The Woman and Her Swan:
The Connection Between Mothers and Daughters
As Seen in The Joy Luck Club by Amy Tan
“I wanted everything for you to be better. I wanted you to have the best circumstances, the best character. I didn’t want you to regret anything. And that’s why I named you Waverly. It was the name of the street we lived on. And I wanted you to think, This is where I belong. But I also knew if I named you after this street, soon you would grow up, leave this place, and take a piece of me with you.” (433)
This is what Mrs Lindo Jong, Waverly’s mother, says in The Joy Luck Club by Amy Tan, in a chaptered titled “Double Face.” All of the mothers in The Joy Luck Club – Suyuan Woo, An-mei Hsu, Lindo Jong, and Ying-Ying St. Clair – want the same thing: they want their daughters to have much better lives that their own. Unfortunately, the daughters – Jing-mei Woo, Waverly Jong, Rose Hsu Jordan, and Lena St. Clair – do not understand these motives of their mothers, just as they do not fully understand who their mothers had been before they became mothers.

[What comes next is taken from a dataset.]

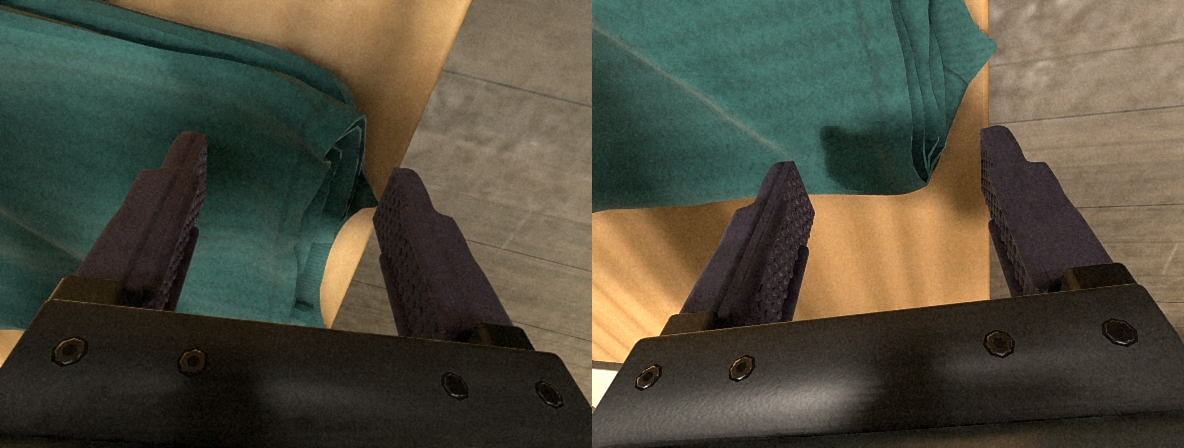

There had been lives, dreams, and family members left behind, and yet, the women do not find the time or the opportunity to tell their daughters about themselves. In the end, the daughters find out some things they knew about their mothers, but they do not completely come to understand the individual people that their mothers had been. But it is an impossible question to be fully answered: What is the right way to be a mother? What is the right way to be a daughter?

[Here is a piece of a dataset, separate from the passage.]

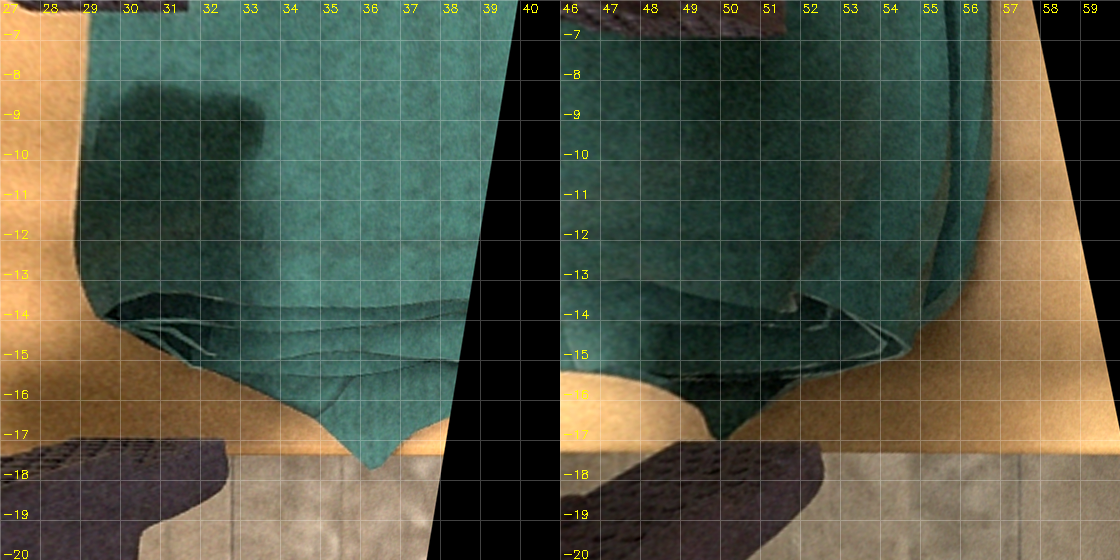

While we may never know the “right” answer to these questions, it seems that mothers and daughters have built-in instincts to try to look after each other and to save each other. For example, An-Mei Hsu remembers her mother who, after her first husband’s death, had married a rich merchant, only to be shunned by her family and to live an unhappy life. However, when she learns that her mother is ill, she comes back home to find that her mother is near death. This is when An-Mei sees a side of her mother that she will remember forever. She recounts:
I saw my mother on the other side of the room. Quiet and sad. She was cooking a soup, pouring herbs and medicines into the steaming pot. And then I saw her pull up her sleeve and pull out a sharp knife. She put this knife on the softest part of her arm. I tried to close my eyes, but could not. And then my mother cut a piece of meat from her arm. Tears poured from her face and blood spilled to the floor. My mother took her flesh and put it in the soup. She cooked magic in the ancient tradition to try to cure her mother this one last time… (78)

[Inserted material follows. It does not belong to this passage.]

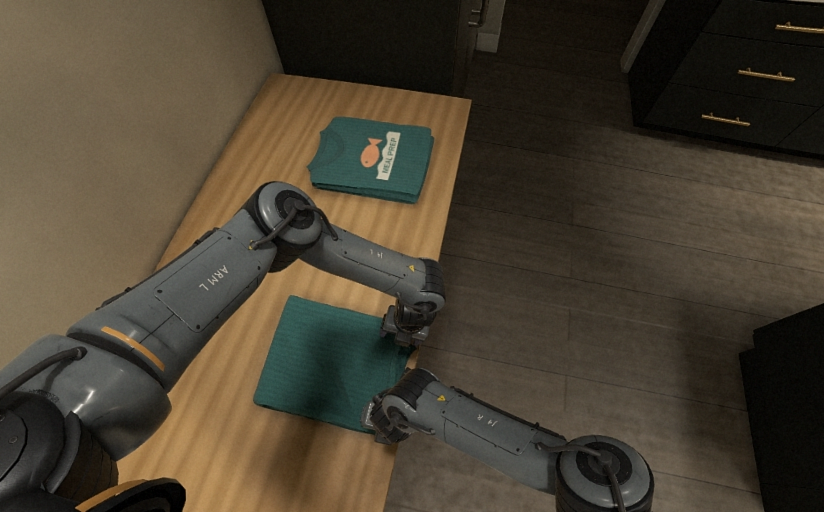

Even though her family had shunned her for her actions, An-Mei’s mother still comes back and does the best she can to help restore her mother. It is not just mothers who are willing to sacrifice themselves to save their children. Their children are also willing to sacrifice themselves to save their parents. An-Mei continues:
Even though I was young, I could see the pain of the flesh and the worth of the pain. This is how a daughter honors her mother. It is shou so deep it is in your bones. The pain of the flesh is nothing. The pain you must forget. Because sometimes that is the only way to remember what is in your bones. You must peel off your skin, and that of your mother, and her mother before her. Until there is nothing. No scar, no skin, no flesh. (79)
To remember what is in our bones, we must peel off our skin, and that of our mother, and her mother before her. Until there is nothing, no scar, no skin, no flesh. This is the inevitable bond between mothers and daughters.
Mothers leave a mark on their daughters, and their daughters carry it until the end of their lives, when they pass it off to their own daughters. Jing-Mei Woo’s mother had to flee China because the Japanese were invading. She had to leave behind her house, her friends, and her two babies. However, for Jing-Mei, the story feels distant. Her mother would tell her the story during her spare time, when she would unravel a story so she could knit. Remembering these times, Jing-Mei says of her mother, “…as she began to roll with one sweeping rhythm, she would start her story. Over the years, she told me the same story, except for the ending, which grew darker, casting long shadows into her life, and eventually into mine” (31). No matter how much mothers want their daughters to have happier and better lives, they have to realize that their daughters lives cannot be completely different from the ones they experienced. Mothers and daughters have strong connections, and this can show on their facial features, personal characteristics, eccentric habits, etc. Therefore, when the mothers’ stories end, their daughters pick up the thread. Even though Suyuan Woo and her daughter may not realize, their stories share more similarities than differences.
In closing thought, in “Queen Mother of the Western Skies,” a woman says to the Queen, “O! O! You say you are laughing because you have already lived forever; over and over again?…Then you must teach my daughter this same lesson. How to lose your innocence but not your hope. How to laugh forever” (347). It seems to be a never-ending question for mothers: How to guide their daughters so they can live a life of happiness. Do daughters have more choices than their mothers in happiness?
Tan, Amy. The Joy Luck Club. Electronic Reproduction, Penguin Books, 2006, minuteman.overdrive.com/minuteman-acton/content/media/6AB2B71E-8E5E-459A-AF4C-1F188BB39ED3.